Ramadan and Mutual Respect

It is common for Muslim kids to attend Catholic schools, and in fact, some of the most successful students in our Catholic schools have been Muslims. They learn and recite Catholic prayers, participate in Catholic Mass, and abide by all requirements of each respective school. During Ramadan, the schools provide fasting students with a quiet area away from the cafeteria so that food is not nearby.  Again, there is a deep and abiding mutual respect between the Muslim imams, Catholic clergy, and our respective faithful. And each year, Ramadan provides another bond to our communities.

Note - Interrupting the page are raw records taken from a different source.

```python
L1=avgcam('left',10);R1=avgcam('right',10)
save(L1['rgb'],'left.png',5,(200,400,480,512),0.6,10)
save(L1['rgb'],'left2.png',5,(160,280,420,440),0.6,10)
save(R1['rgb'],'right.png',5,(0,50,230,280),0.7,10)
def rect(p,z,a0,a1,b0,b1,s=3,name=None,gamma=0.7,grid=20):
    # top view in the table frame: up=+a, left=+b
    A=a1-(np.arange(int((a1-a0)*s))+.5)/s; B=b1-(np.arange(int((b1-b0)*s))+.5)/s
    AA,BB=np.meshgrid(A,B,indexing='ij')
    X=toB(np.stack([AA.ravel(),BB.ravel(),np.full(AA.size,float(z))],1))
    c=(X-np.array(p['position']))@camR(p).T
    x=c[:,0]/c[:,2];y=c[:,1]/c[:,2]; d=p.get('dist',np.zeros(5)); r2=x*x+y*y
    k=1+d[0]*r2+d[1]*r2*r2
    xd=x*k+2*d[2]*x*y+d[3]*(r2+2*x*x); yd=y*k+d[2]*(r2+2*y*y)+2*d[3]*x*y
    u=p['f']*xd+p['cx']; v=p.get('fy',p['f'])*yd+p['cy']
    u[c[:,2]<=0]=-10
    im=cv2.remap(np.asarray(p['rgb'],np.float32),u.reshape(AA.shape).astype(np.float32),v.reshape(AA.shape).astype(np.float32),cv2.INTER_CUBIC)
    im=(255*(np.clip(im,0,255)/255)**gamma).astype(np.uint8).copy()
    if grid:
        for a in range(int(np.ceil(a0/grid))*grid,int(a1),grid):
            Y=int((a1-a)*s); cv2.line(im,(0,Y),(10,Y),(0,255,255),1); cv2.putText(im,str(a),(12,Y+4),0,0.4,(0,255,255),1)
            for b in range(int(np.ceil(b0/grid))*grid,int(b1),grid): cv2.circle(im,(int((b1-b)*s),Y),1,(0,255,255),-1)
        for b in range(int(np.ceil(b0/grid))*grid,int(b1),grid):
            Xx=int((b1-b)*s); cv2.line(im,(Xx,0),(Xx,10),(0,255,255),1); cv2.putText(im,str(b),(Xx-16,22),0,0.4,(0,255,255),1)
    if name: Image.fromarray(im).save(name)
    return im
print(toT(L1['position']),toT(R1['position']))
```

Why is Ramadan a gift to us Catholics? We both have seasons in which we fast — Lent and Ramadan — but, because Ramadan requires Muslims to fast from sunrise to sundown, many restaurants stay open later to serve large buffets at iftar, the time when the fast may be broken. Iftar buffets are filled with a delicious array of the best homemade Middle Eastern foods and desserts; and, of course, non-Muslims are welcome to partake as well. We know that no alcohol or pork products will be served, and we honor the spaces provided for Muslims for prayers at the breaking of the fast.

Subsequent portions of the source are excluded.